Tuesday, August 11, 2020
"The United States urgently needs a leader who will have
the courage to look at, think hard about, and speak openly about the dire
perils posed by our country's vast nuclear arsenal."
A coalition
of progressive groups on Tuesday delivered a petition with over 4,800
signatures to the presidential campaigns of President Donald Trump and
presumptive Democratic presidential nominee Joe Biden urging both 2020
candidates to incorporate "a vision for peace and serious nuclear
disarmament" into their platforms.
"We
need Joe Biden to pull us back from this new nuclear arms race, which can only
undermine our security and starve the economy of critical public health
needs."
—Jonathan King, co-chair of Massachusetts Peace Action
The
organizations behind the petition include CodePink, WAND, WILPF, and
Massachusetts Peace Action. CodePink co-director Jodie Evans noted in
a statement that the delivery comes just days after the 75th anniversary of
the dropping of atomic bombs on Hiroshima and Nagasaki by the U.S. government
towards the end of the Second World War.
"Seventy-five
years later, the United States remains one of only a handful of countries in
the world which refuses to agree to a No First Use policy
as our elected officials continue to pour billions into the production and
maintenance of nuclear weapons," Evans said. "Instead of funding the
production of nuclear weapons and escalating tensions with China, we need to
come together as a global community to address a real existential threat:
climate change."
After the
U.S. bombed the pair of Japanese cities, experts from the Manhattan Project
founded the Bulletin of Atomic Scientists. In January, the group set its
symbolic Doomsday Clock at 100 seconds to midnight, warning that
"humanity continues to face two simultaneous existential dangers—nuclear
war and climate change—that are compounded by a threat multiplier,
cyber-enabled information warfare, that undercuts society's ability to
respond."
Alan Robock,
distinguished professor of climate science at Rutgers University and another
petition backer, echoed that warning Tuesday. "Even a 'limited' nuclear
war between nuclear-armed nations can cause untold local death and destruction,
as well as global climate and agricultural catastrophes, because of the climate impacts of
smoke from fires ignited by nuclear weapons," Robock said.
Another
petition backer, Max Tegmark, also issued a grave assessment. Tegmark,
the Massachusetts Institute of Technology physics professor and
Future of Life Institute president, said that "the greatest threat to U.S.

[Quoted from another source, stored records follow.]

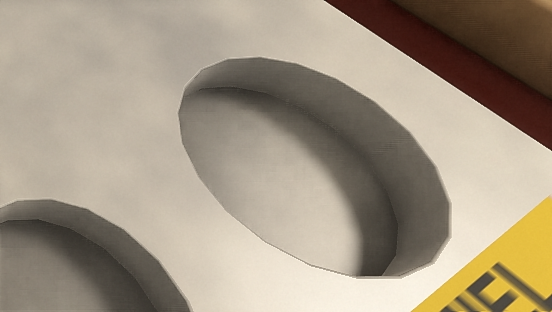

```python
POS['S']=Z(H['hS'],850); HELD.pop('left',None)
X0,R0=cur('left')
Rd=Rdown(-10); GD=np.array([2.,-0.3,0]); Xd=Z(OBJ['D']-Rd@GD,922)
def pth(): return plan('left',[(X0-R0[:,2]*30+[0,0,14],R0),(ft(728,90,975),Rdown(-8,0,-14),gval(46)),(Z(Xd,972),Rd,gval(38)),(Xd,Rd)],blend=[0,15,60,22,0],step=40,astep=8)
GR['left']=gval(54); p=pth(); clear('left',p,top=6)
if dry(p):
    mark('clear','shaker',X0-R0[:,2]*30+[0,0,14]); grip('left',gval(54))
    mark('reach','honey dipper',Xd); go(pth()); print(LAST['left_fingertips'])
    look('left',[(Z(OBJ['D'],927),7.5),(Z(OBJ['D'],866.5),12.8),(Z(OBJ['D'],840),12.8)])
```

national security is an accidental nuclear war, which has almost occurred
multiple times. This risk will grow if we breach the Comprehensive Test Ban
Treaty, triggering further mistrust and proliferation."
Trump,
throughout his first term, has been sharply
criticized by peace advocates and nuclear weapons experts alike
for continuing to
develop the U.S. arsenal and tearing up both
decades-old and more
recent arms treaties that aim to curb the chances of a global
catastrophe.
"President
Trump is withdrawing from nuclear weapons treaties and agreements with Russia,
talking about renewing nuclear weapons testing in violation of the
Comprehensive Test Ban treaty, and supporting spending $2 trillion of our tax
dollars over the next 30 years upgrading our nuclear weapons triad," said
Jonathan King, co-chair of Massachusetts Peace Action. "We need Joe Biden
to pull us back from this new nuclear arms race, which can only undermine our
security and starve the economy of critical public health needs."
The groups
are urging Biden—and Trump—to "add strong nuclear disarmament planks"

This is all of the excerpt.